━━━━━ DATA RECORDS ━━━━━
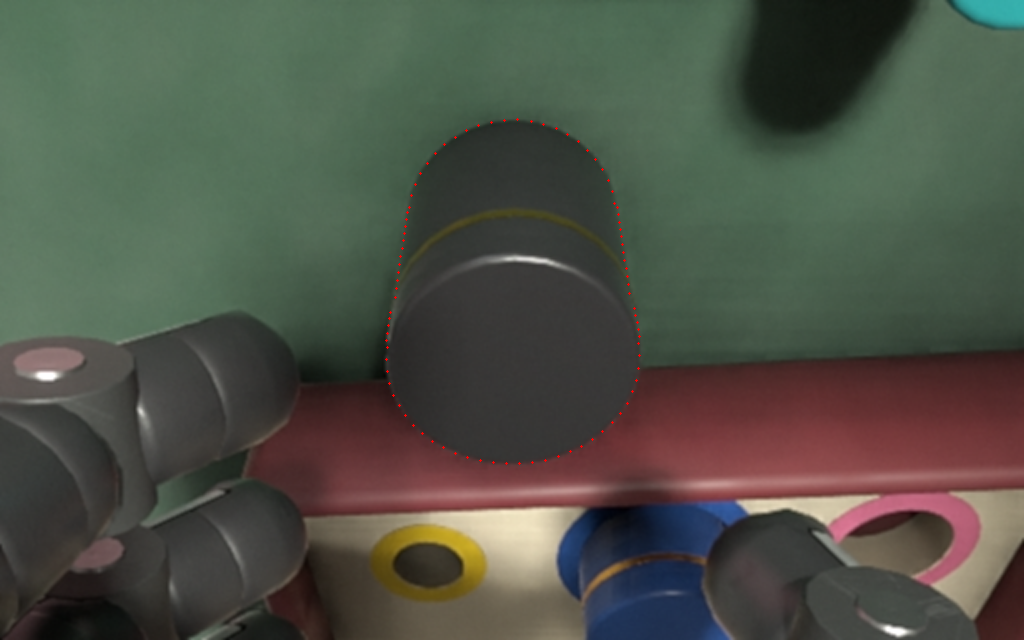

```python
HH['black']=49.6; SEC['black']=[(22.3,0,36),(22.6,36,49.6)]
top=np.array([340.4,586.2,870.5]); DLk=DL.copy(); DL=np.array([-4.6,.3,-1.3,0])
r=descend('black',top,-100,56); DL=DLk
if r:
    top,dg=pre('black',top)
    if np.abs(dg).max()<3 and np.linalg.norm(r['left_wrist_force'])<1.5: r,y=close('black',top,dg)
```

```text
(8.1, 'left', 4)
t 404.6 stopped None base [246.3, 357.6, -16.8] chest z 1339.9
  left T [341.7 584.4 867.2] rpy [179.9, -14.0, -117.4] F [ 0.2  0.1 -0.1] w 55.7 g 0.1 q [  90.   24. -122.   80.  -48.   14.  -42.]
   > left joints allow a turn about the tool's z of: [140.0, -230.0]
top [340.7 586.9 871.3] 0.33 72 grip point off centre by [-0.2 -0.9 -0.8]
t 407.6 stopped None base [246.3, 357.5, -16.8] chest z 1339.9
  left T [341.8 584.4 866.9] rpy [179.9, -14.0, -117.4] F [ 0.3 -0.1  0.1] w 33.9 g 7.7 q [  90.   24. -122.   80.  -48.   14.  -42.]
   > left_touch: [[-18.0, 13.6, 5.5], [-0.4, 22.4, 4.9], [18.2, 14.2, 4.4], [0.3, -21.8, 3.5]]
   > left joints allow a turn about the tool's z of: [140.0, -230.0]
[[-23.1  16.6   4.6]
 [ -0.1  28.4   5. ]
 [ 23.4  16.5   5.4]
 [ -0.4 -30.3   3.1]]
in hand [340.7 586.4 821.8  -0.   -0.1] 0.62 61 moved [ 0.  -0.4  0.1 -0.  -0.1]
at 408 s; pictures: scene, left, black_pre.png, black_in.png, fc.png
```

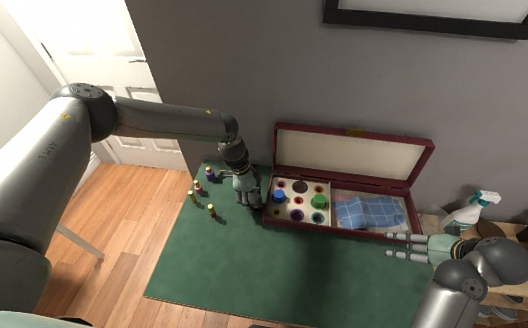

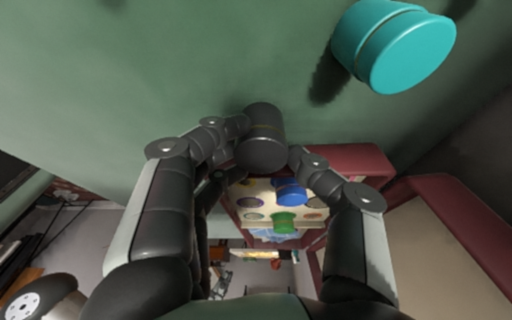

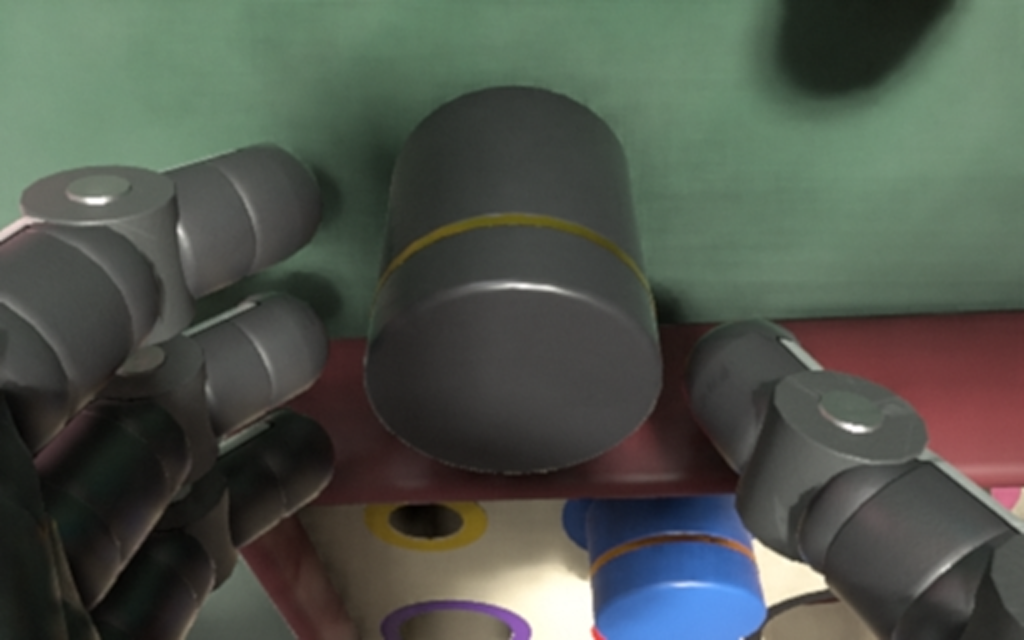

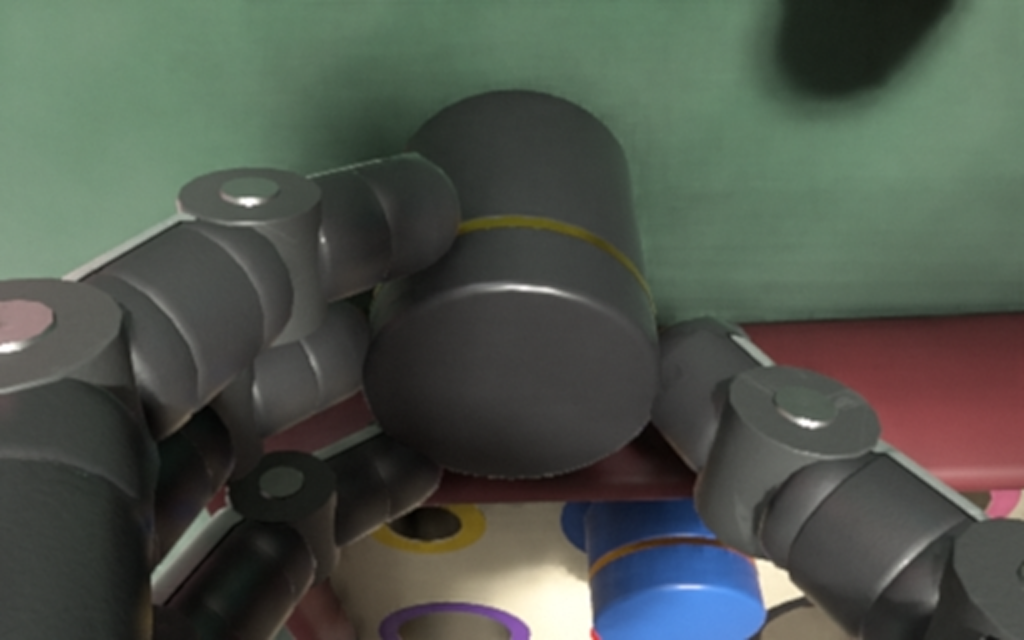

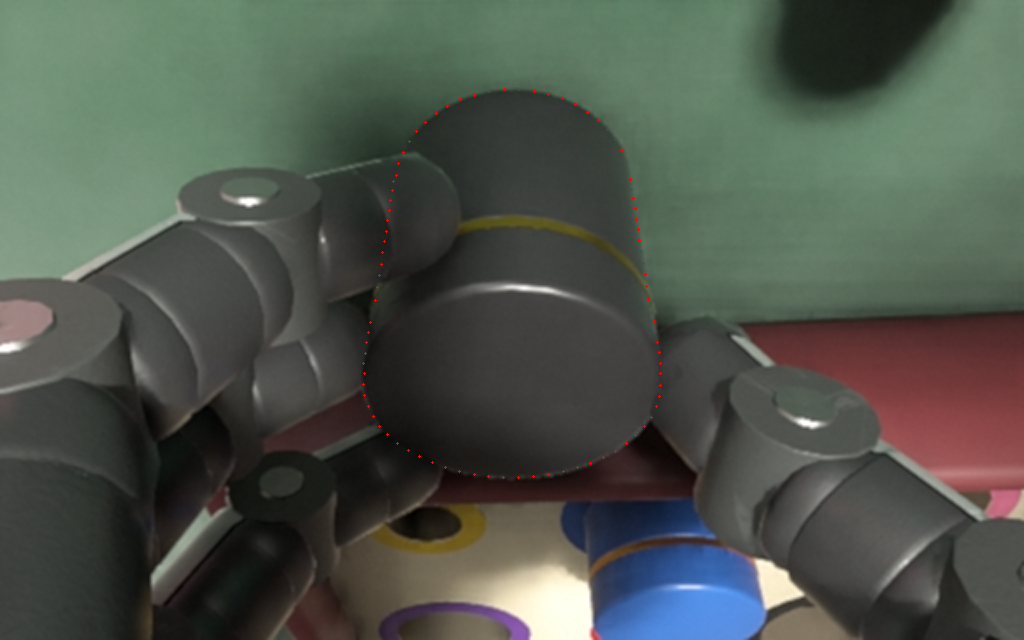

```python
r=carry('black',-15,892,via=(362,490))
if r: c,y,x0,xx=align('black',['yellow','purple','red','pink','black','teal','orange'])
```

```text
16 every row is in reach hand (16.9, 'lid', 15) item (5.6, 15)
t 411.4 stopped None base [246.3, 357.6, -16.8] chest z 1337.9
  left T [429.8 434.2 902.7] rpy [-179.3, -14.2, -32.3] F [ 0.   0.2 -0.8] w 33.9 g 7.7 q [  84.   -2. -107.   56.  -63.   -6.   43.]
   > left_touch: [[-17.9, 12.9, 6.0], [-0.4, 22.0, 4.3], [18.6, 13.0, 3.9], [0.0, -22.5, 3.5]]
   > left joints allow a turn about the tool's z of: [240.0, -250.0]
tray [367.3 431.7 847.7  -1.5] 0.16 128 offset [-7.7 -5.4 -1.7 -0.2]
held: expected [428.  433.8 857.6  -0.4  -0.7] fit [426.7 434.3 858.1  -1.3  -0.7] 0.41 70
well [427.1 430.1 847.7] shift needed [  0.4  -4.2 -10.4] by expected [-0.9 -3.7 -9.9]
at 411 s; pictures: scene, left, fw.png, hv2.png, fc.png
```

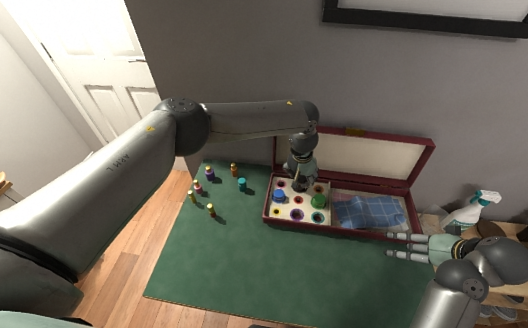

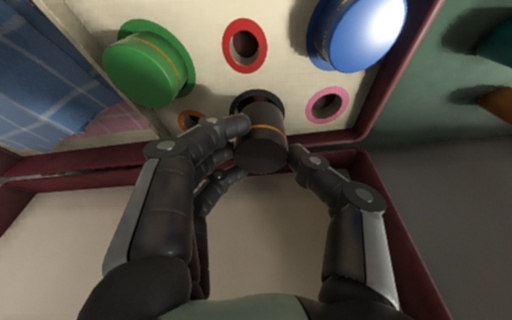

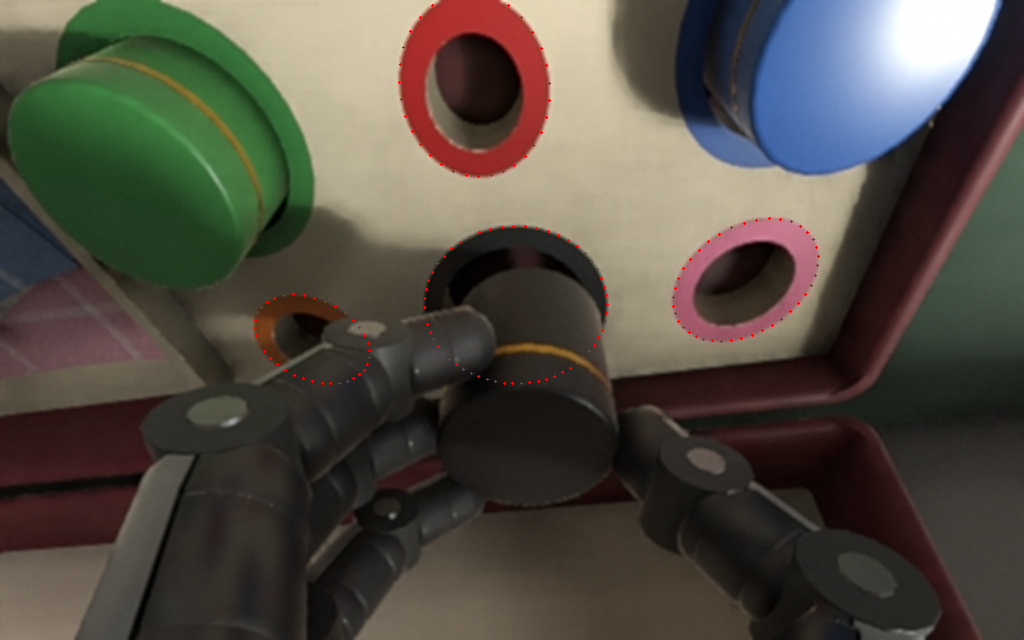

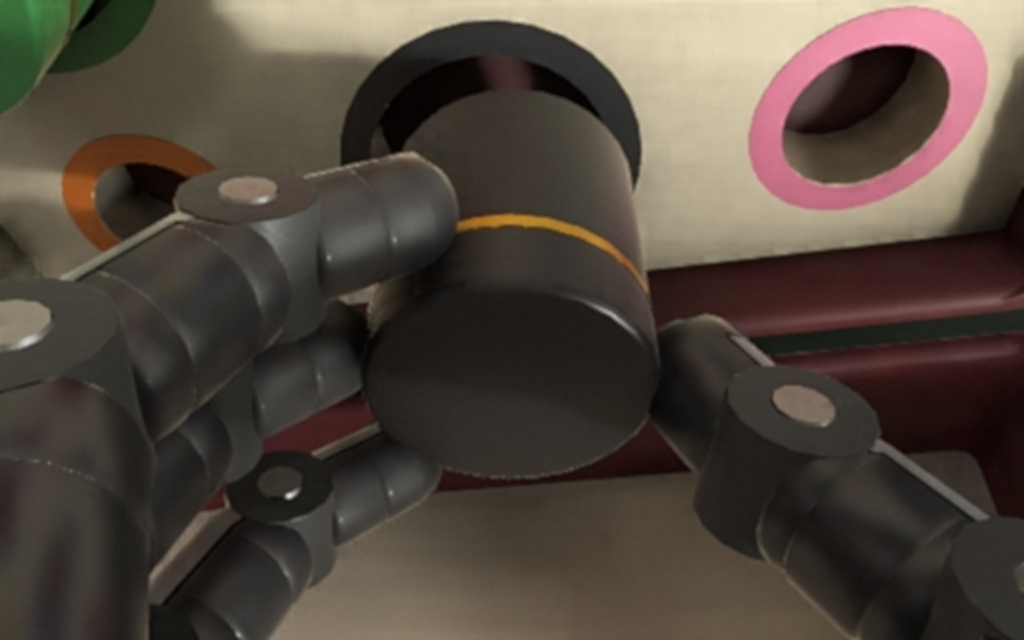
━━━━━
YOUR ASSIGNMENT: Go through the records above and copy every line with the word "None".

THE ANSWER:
t 404.6 stopped None base [246.3, 357.6, -16.8] chest z 1339.9
t 407.6 stopped None base [246.3, 357.5, -16.8] chest z 1339.9
t 411.4 stopped None base [246.3, 357.6, -16.8] chest z 1337.9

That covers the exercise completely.